The task was not an easy one. The object of the Reformation was to raise a spiritual temple, wherein troubled souls might find a refuge; and Calvin saw rash hands presuming to make it a receptacle for every error, and, in his own energetic language, 'a den for murdering souls.' He stood forth, therefore, to maintain the apostolic doctrine, and contended that Christ, who called himself the only Son of God, was a son, not like believers, in consequence of adoption; not like the angels, because of their communion with the Lord; but in the proper sense: and that if the son of a man has the nature of a man like his father, Jesus, the only Son of God, has in like manner the nature of God.

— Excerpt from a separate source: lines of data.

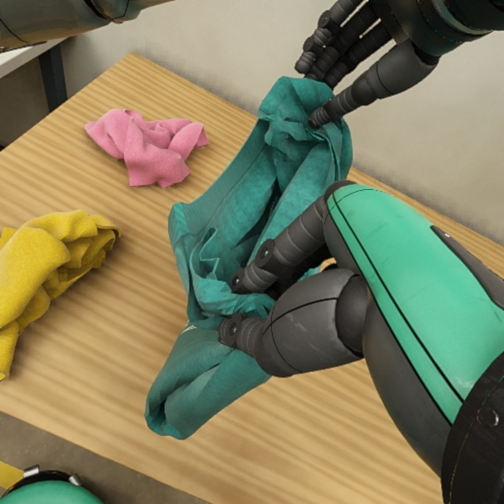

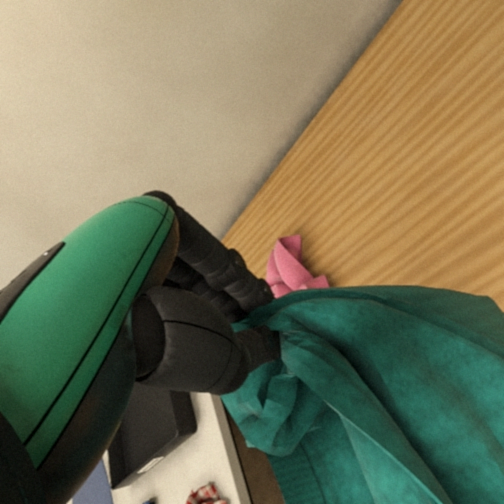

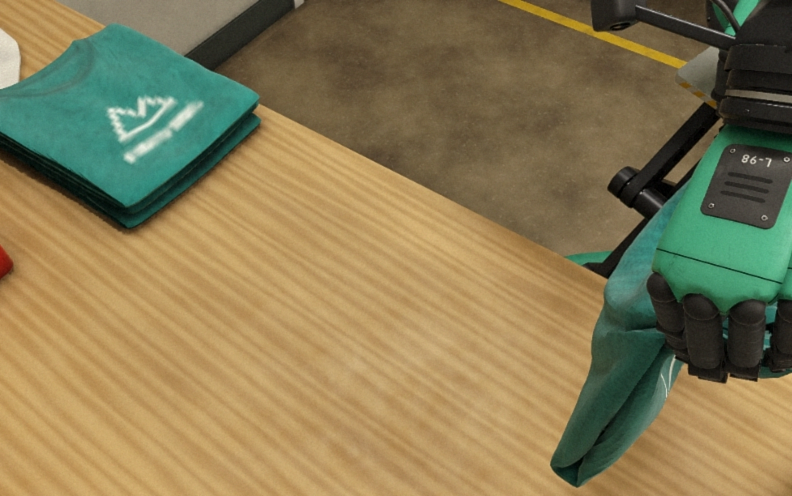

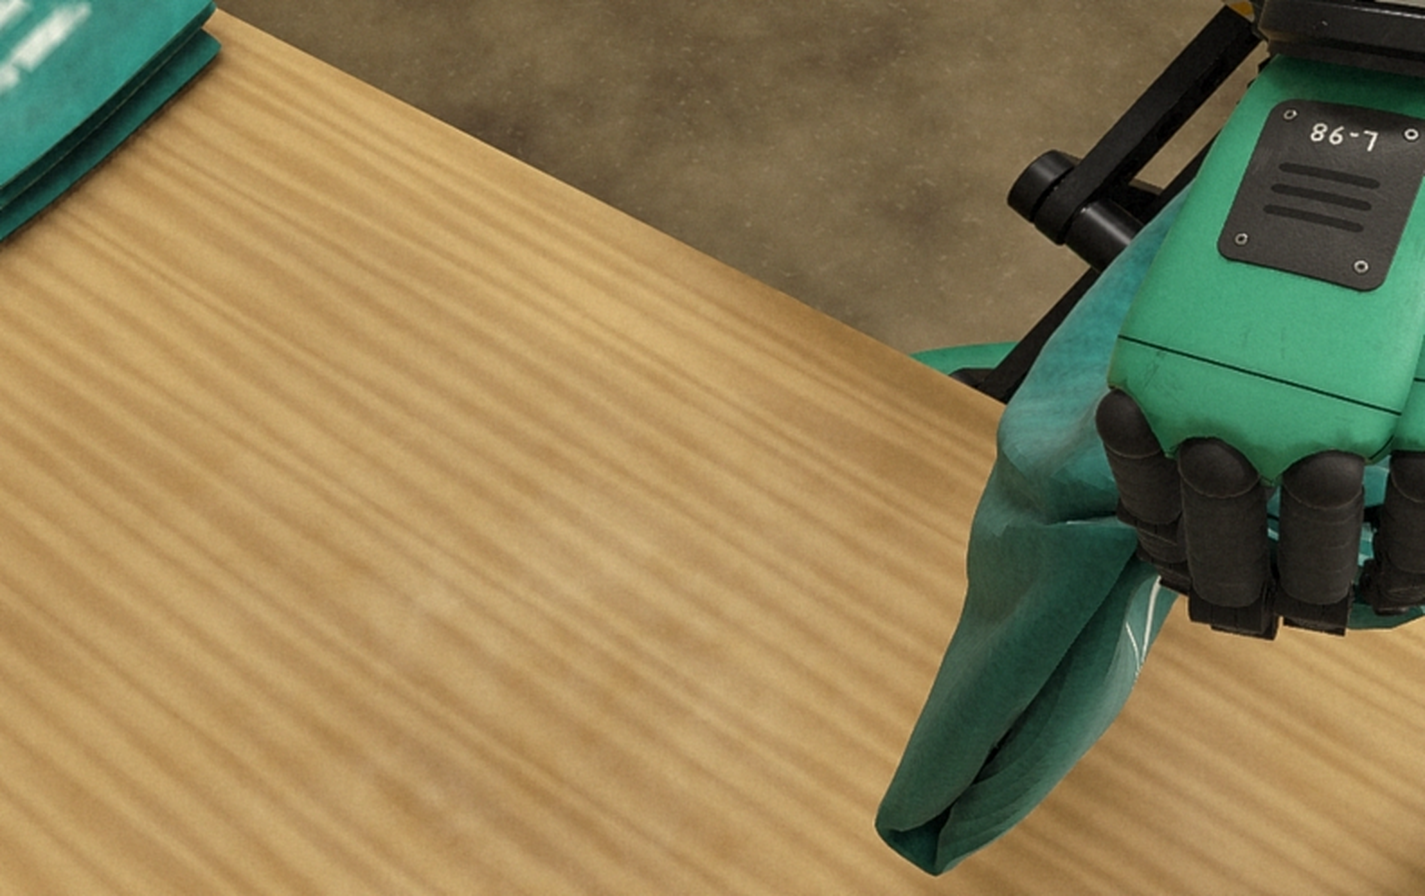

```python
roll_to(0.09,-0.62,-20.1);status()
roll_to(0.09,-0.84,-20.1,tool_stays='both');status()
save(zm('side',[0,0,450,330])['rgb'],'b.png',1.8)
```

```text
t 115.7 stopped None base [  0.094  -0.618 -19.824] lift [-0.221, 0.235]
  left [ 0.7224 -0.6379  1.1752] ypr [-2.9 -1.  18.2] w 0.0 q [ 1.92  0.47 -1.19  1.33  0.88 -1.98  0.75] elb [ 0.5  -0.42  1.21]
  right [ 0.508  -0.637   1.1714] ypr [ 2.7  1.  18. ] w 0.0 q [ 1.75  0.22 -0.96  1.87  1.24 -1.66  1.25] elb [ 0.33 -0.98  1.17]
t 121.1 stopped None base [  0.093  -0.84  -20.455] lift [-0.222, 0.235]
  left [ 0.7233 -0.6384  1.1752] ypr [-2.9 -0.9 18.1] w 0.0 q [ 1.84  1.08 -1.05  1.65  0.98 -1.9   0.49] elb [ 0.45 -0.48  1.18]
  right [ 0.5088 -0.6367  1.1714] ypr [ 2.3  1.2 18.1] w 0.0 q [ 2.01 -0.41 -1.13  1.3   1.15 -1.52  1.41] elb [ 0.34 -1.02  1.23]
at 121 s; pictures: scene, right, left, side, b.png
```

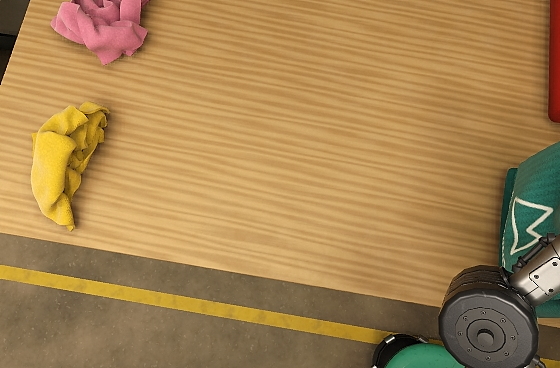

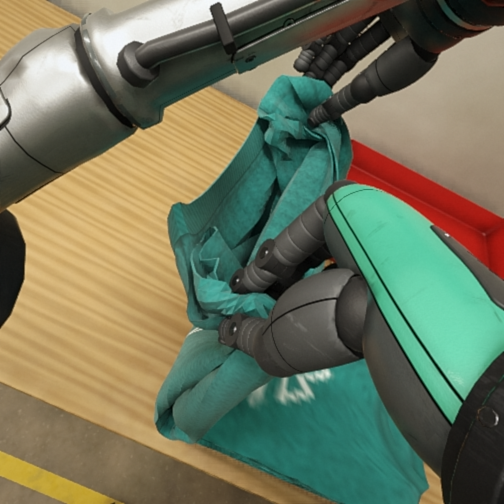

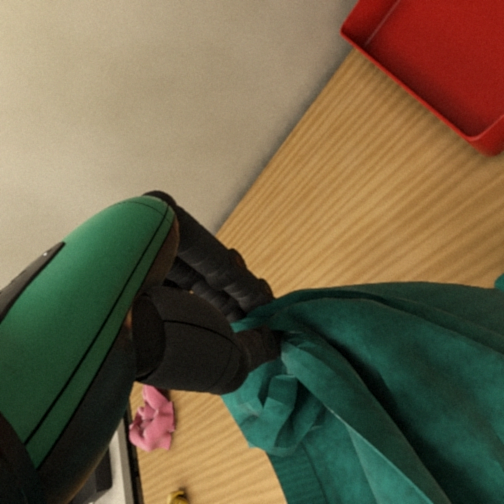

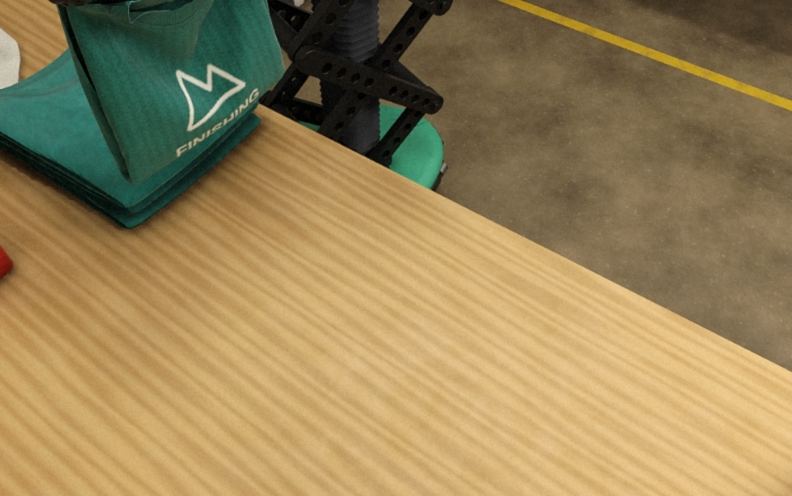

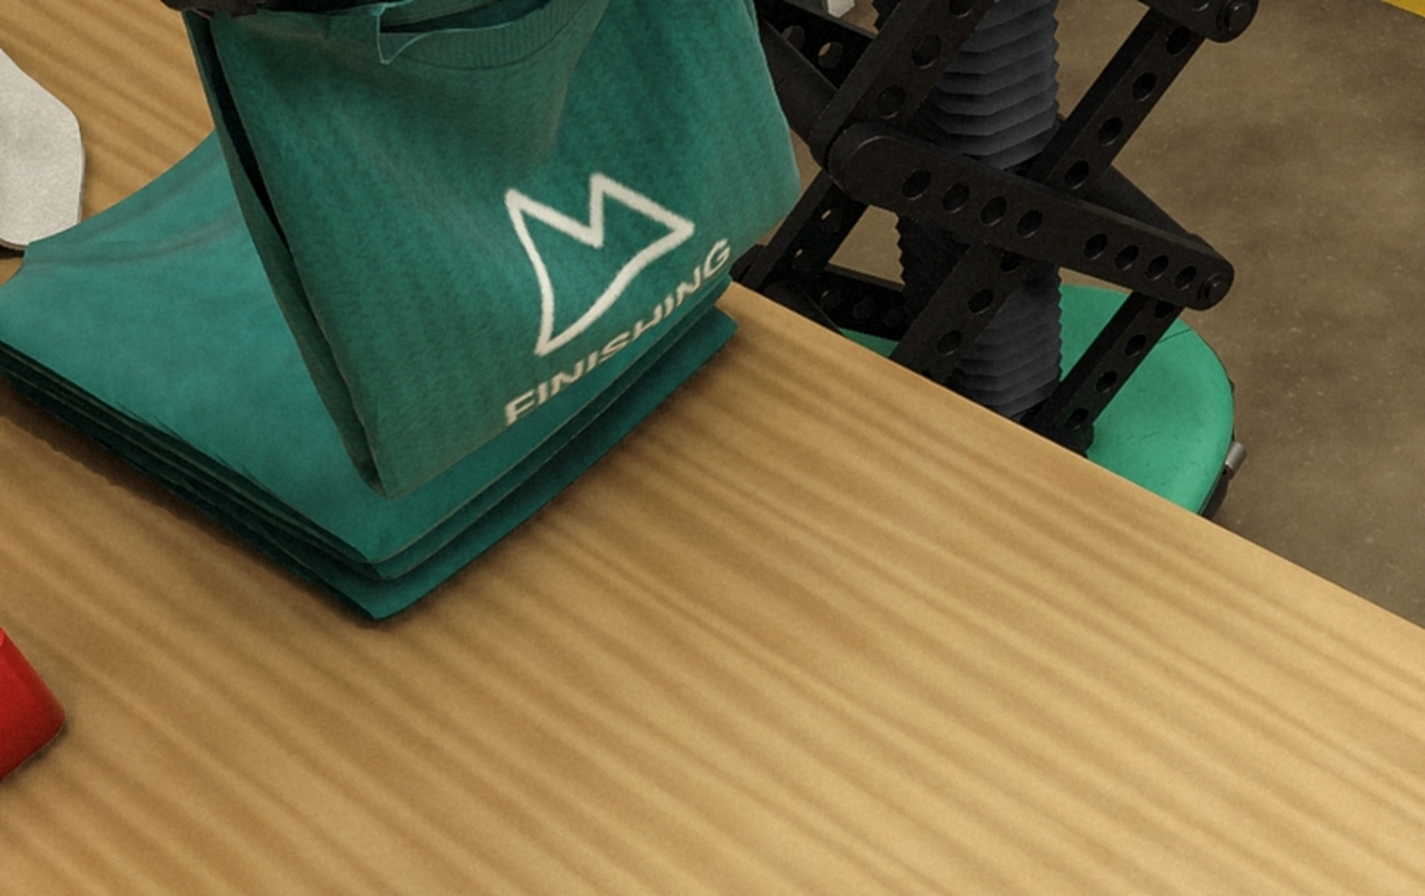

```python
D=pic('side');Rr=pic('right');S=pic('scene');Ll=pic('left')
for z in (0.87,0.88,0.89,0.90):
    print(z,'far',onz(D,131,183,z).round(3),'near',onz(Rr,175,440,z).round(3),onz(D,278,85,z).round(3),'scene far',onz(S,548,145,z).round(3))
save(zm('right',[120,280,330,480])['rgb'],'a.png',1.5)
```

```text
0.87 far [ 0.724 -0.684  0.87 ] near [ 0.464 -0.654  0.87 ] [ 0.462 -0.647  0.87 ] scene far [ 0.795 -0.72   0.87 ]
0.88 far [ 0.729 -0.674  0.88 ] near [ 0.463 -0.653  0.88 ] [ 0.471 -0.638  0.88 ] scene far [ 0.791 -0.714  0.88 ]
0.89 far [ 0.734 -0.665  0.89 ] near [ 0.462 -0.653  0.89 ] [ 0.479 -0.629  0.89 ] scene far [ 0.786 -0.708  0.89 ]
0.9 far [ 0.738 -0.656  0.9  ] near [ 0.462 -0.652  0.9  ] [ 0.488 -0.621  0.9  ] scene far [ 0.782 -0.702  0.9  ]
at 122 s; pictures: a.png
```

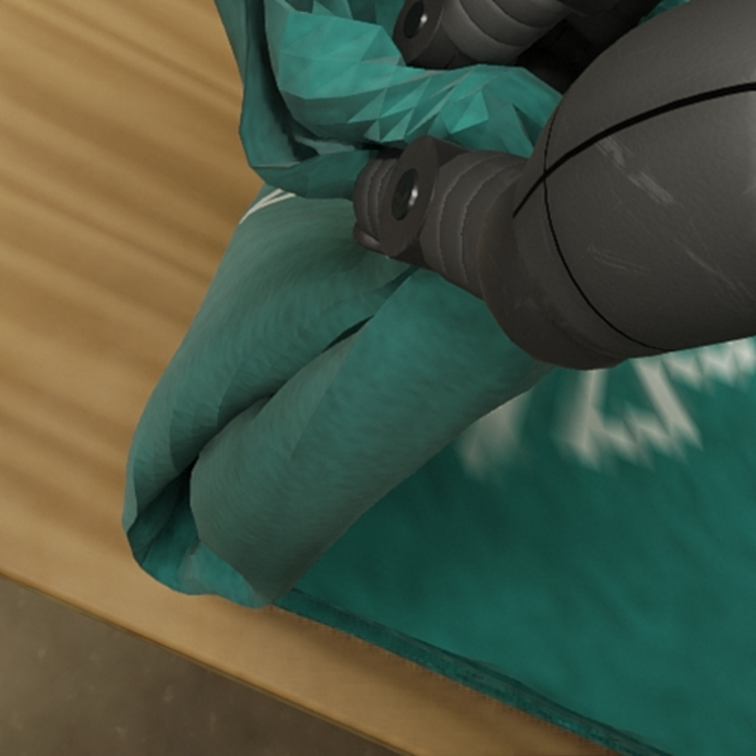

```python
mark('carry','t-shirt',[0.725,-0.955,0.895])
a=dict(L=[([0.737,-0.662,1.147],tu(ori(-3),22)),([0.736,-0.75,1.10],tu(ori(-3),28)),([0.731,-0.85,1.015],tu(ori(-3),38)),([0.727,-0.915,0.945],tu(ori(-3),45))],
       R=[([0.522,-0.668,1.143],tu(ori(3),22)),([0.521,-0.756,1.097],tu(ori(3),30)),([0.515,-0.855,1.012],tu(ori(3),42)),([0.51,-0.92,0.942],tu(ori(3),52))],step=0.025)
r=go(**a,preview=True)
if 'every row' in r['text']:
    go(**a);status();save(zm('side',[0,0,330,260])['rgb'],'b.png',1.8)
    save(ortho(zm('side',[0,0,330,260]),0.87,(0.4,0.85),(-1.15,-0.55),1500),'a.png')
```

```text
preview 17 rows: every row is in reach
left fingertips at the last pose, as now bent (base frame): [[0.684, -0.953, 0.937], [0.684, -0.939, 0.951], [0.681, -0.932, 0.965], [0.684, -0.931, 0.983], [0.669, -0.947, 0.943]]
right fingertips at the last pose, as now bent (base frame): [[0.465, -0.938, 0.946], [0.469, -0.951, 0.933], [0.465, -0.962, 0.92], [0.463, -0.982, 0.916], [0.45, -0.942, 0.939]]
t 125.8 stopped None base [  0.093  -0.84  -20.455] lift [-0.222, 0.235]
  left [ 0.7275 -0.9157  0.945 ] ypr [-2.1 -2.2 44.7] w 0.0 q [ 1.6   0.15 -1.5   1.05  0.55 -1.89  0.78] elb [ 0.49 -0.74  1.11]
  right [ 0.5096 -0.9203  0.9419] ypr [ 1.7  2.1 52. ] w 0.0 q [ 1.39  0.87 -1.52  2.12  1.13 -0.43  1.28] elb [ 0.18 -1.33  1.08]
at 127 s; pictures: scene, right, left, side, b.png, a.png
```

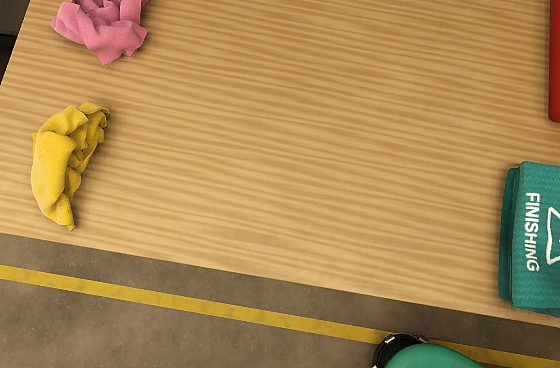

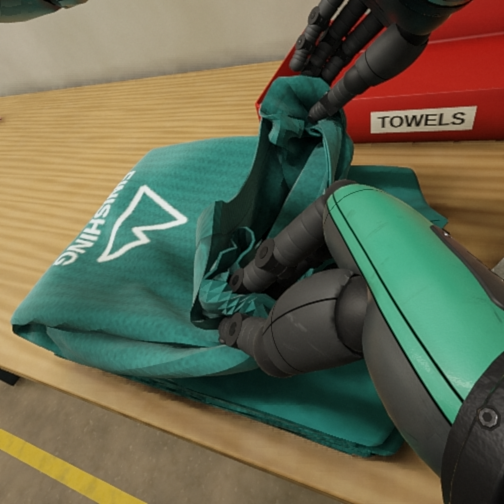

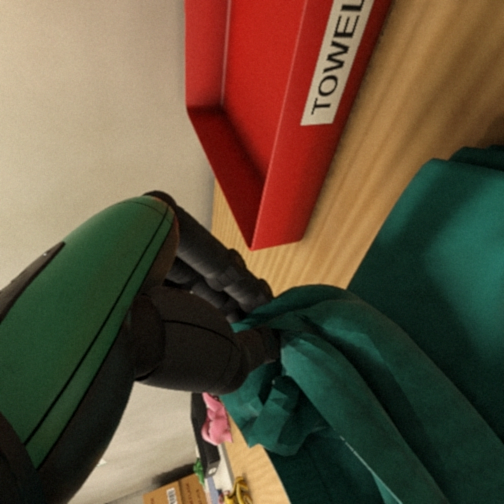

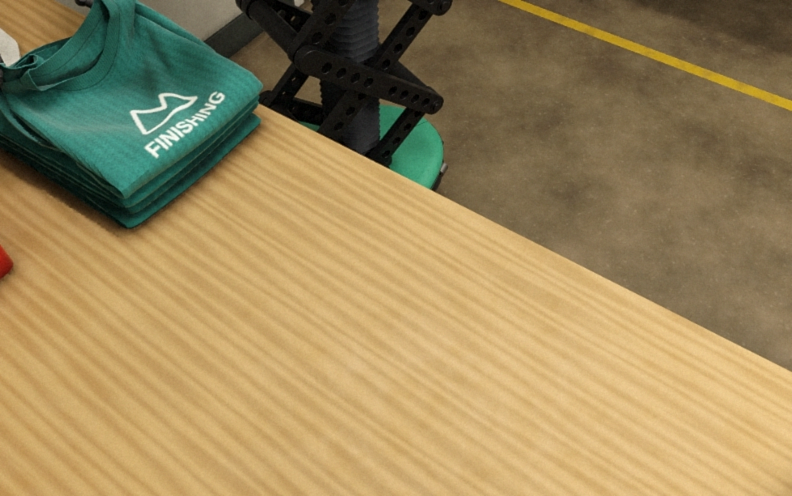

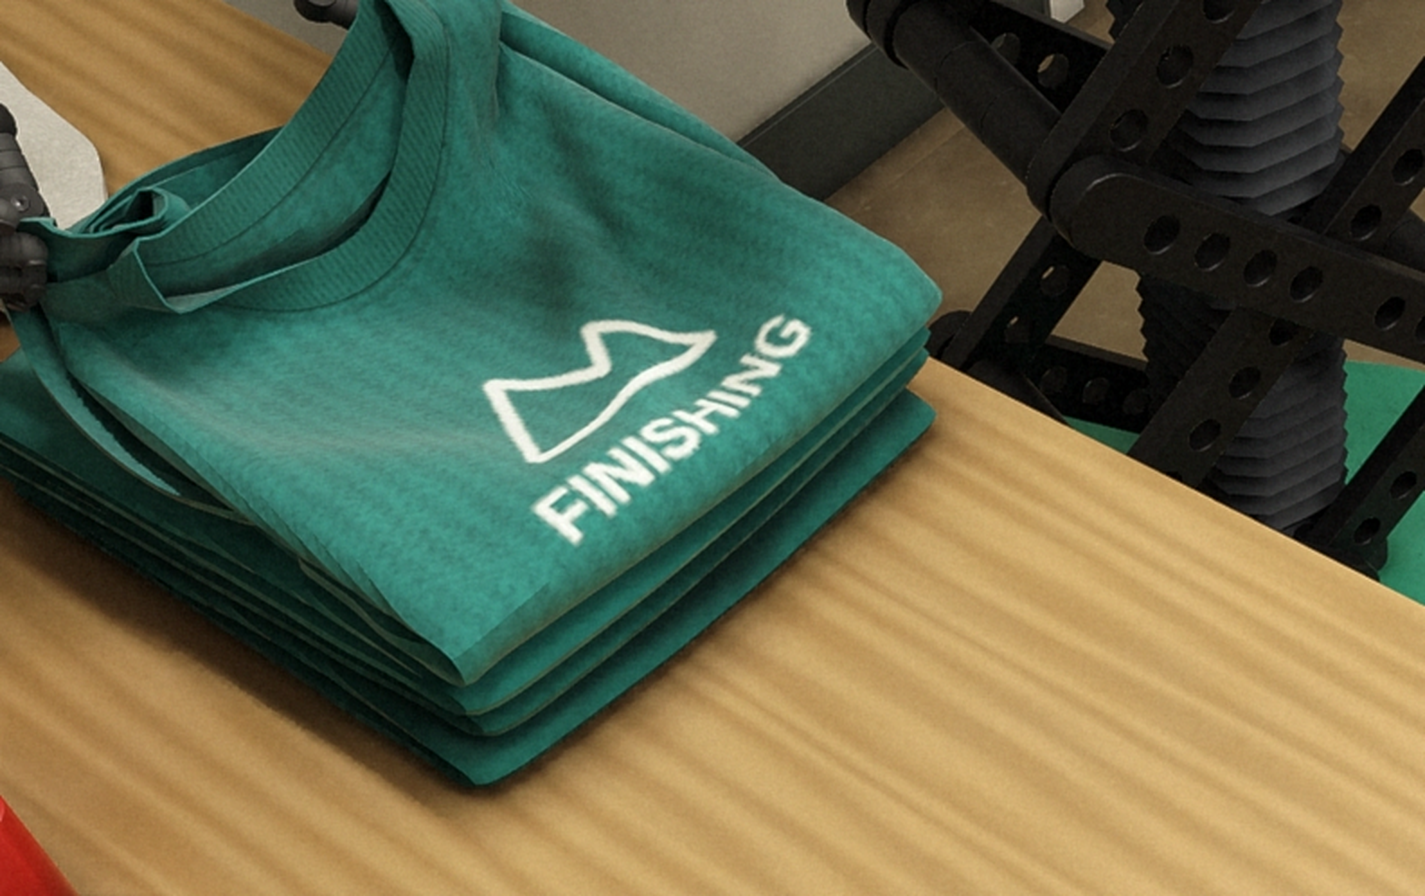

It was a question that seriously occupied many minds at this period. Servetus did not stand alone; other doctors, as Hetzer, Denck, Campanus, and Joris, had professed analogous errors. One universal cry was heard among the reformers when they saw Christ's divinity attacked. Luther had declared that 'this little spark would cause a great conflagration;'[181] Zwingle had demanded that 'this false, wicked, and pernicious doctrine' should be opposed by every means;[182] and even the moderate Bucer, forgetting his christian gentleness, had gone so far as to declare from the pulpit that 'a man like Servetus deserved to have his bowels plucked out and his body torn to pieces.'[183] Calvin resolved to accept Servetus's invitation. These two young men, born in the same year, gifted each of them with marvellous genius, unshakeable in their convictions, are about to enter the lists. What blows they will deal each other! What a struggle! Which will come off conqueror? If Luther, Zwingle, and Bucer are so animated, what will Calvin be? He was the one who showed the most moderate sentiments with regard to Servetus. Alas! why did he not continue so to the last? 'I will do all in my power to cure Servetus,' he said.[184] 'If I show myself in public, I know that I expose my life; but I will spare no pains to bring him to such sentiments, that all pious men may be able to take him affectionately by the hand.'[185] Justice requires that we should take account of these feelings of Calvin with regard to Servetus.
=A DISCUSSION APPOINTED.=
The discussion was therefore resolved upon, and a certain number of friends were invited to be present. The time and place were settled, and when the day arrived, Calvin quitted De la Forge's house, and, proceeding down the Rue St. Martin to the Rue St. Antoine, found himself at the appointed hour at a house in this latter street, which had been selected for the colloquy. Servetus had not come, and Calvin waited for him; still the Spaniard did not appear, and the Frenchman was patient. What was the cause of his delay? Had Lieutenant-criminal Morin obtained information of the meeting, and was he preparing to catch the two young leaders by one cast of his net? After waiting for some time to no purpose, Calvin withdrew.[186] Servetus, who lived as a catholic in the midst of catholics, and made no scruple of taking part in the worship of the Roman church, probably feared that a public discussion with Calvin would make him known, and expose him to serious danger.[187]